The losses are significant because about 67.8 percent of Tanzania’s public debt is external, with most of it denominated in foreign currencies. According to the Bank of Tanzania, as of April 2026, the U.S. dollar accounted for 66 percent of the external debt portfolio, followed by the euro at 17.7 percent and the Chinese yuan at 6.6 percent.
In its Debt Management Strategy 2025/26–2027/28, the Ministry of Finance noted that, “Debt portfolio is highly sensitive to U.S. dollar movements given the dominance of the USD-denominated liabilities in the external debt stock.”

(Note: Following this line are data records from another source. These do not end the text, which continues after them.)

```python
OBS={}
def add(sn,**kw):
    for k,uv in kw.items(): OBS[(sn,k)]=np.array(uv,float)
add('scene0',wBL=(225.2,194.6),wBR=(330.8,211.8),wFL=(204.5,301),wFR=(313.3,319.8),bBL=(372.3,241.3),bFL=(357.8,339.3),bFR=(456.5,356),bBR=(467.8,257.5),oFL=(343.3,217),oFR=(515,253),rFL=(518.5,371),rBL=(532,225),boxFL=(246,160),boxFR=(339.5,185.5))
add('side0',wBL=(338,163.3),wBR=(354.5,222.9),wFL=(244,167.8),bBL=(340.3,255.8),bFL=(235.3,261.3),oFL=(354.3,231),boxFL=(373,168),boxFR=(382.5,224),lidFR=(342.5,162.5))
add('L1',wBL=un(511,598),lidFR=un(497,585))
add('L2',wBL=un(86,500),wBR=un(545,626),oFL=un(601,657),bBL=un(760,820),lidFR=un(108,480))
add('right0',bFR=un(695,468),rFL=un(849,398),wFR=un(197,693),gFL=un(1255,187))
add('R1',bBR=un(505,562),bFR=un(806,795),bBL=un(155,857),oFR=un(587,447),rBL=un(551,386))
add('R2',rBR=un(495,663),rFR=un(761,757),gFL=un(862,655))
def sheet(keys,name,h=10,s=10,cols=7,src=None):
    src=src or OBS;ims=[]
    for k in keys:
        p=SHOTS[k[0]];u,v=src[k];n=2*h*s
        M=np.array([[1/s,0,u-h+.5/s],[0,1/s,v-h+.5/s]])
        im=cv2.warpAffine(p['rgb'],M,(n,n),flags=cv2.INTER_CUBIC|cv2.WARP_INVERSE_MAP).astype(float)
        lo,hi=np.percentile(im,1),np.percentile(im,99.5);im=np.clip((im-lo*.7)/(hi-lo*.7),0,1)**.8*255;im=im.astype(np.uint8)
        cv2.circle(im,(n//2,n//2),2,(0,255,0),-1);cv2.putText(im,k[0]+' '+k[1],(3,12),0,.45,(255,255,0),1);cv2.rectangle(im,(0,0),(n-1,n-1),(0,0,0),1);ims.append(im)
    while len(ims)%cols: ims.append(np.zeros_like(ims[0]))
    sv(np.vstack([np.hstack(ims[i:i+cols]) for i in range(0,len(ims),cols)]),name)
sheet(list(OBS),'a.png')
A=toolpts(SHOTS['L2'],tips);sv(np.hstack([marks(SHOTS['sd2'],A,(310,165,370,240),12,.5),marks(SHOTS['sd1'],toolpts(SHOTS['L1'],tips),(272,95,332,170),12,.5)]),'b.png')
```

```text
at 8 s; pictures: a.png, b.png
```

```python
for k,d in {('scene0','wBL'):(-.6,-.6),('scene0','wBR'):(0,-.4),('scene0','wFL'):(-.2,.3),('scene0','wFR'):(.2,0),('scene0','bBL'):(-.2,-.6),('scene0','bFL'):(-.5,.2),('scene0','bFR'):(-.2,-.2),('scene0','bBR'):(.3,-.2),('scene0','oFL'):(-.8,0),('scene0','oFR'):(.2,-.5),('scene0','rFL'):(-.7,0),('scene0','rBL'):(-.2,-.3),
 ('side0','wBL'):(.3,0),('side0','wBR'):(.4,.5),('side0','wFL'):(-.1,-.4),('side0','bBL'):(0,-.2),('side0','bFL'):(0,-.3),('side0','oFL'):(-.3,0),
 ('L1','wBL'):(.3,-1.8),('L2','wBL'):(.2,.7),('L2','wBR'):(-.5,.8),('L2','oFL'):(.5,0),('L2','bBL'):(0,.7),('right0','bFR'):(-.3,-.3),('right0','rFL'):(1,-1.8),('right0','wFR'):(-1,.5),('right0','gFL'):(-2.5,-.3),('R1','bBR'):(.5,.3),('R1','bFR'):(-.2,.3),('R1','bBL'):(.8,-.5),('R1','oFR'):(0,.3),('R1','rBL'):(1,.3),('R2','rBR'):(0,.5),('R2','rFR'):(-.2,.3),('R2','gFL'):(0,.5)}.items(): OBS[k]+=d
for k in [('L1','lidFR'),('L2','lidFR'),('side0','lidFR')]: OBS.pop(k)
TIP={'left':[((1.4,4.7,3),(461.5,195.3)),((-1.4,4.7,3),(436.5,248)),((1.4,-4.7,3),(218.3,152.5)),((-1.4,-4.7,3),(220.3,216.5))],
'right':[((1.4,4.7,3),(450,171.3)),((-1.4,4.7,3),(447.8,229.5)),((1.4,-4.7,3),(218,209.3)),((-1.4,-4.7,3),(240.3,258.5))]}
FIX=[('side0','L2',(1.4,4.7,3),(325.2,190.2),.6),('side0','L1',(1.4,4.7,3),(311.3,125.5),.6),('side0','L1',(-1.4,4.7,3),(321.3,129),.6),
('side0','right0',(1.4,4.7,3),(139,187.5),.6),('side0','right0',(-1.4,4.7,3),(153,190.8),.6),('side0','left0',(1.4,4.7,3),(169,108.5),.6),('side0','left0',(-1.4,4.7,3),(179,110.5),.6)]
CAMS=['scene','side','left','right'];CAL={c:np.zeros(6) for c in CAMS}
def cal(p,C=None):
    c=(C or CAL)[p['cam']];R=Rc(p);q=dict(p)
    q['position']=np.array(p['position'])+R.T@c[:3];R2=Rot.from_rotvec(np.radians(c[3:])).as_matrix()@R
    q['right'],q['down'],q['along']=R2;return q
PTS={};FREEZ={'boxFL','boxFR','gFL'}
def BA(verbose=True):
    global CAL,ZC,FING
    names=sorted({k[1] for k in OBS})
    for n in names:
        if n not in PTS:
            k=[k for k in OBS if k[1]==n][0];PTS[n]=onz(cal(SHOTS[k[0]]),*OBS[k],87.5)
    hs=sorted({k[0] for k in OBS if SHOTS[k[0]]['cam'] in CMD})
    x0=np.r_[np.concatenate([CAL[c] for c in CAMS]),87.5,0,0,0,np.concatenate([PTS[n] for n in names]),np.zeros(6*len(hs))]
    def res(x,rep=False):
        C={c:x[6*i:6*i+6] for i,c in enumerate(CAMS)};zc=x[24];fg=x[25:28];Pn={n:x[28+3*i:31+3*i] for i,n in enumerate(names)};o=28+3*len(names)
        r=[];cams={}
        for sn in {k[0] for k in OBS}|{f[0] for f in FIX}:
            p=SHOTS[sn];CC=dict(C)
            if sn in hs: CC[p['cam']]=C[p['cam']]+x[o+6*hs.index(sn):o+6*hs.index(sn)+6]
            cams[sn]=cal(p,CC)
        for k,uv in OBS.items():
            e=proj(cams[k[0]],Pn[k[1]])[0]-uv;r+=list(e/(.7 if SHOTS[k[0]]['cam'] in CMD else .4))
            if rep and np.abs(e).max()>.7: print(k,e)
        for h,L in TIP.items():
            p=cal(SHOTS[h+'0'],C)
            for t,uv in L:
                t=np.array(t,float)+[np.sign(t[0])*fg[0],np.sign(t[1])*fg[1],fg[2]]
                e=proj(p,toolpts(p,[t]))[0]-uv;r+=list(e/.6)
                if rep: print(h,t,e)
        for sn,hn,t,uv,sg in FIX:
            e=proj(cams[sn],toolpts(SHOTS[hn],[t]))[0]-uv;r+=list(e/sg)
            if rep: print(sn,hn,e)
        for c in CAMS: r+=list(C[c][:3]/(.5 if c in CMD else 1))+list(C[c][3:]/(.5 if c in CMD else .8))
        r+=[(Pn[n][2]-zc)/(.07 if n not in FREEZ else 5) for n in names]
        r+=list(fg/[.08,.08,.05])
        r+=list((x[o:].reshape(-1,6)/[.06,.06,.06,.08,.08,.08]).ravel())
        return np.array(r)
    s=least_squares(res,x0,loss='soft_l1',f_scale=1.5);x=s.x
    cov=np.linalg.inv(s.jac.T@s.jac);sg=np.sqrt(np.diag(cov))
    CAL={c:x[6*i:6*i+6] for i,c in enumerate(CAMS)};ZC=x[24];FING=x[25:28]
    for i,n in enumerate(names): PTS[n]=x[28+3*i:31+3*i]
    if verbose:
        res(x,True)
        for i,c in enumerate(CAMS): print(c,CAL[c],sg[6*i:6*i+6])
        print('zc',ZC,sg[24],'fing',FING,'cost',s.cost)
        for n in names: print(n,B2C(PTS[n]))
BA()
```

The strategy’s scenario analysis indicates that exchange rate shocks affect several key debt sustainability indicators, including the debt-to-GDP ratio, the present value of debt-to-GDP ratio, and the debt service-to-GDP ratio.
To manage foreign exchange risks, Tanzania has launched a gold purchasing programme, under which sourcing gold in local currency reduces the country’s need to acquire foreign currency for reserves, thereby easing pressure on the shilling. The government has also mandated the use of the Tanzanian shilling for all domestic transactions and introduced measures to curb the outflow of U.S. dollars. These include requiring all Letters of Credit (LCs) for transit cargo to be funded using foreign exchange obtained from the respective destination country.
In mitigation of the foreign exchange pressure on debt, countries such as Kenya have negotiated to convert part of their debt, particularly debt owed to China, from U.S. dollars to Chinese yuan. This approach is also being closely monitored by several other countries, including Ethiopia, Mozambique, and Zambia.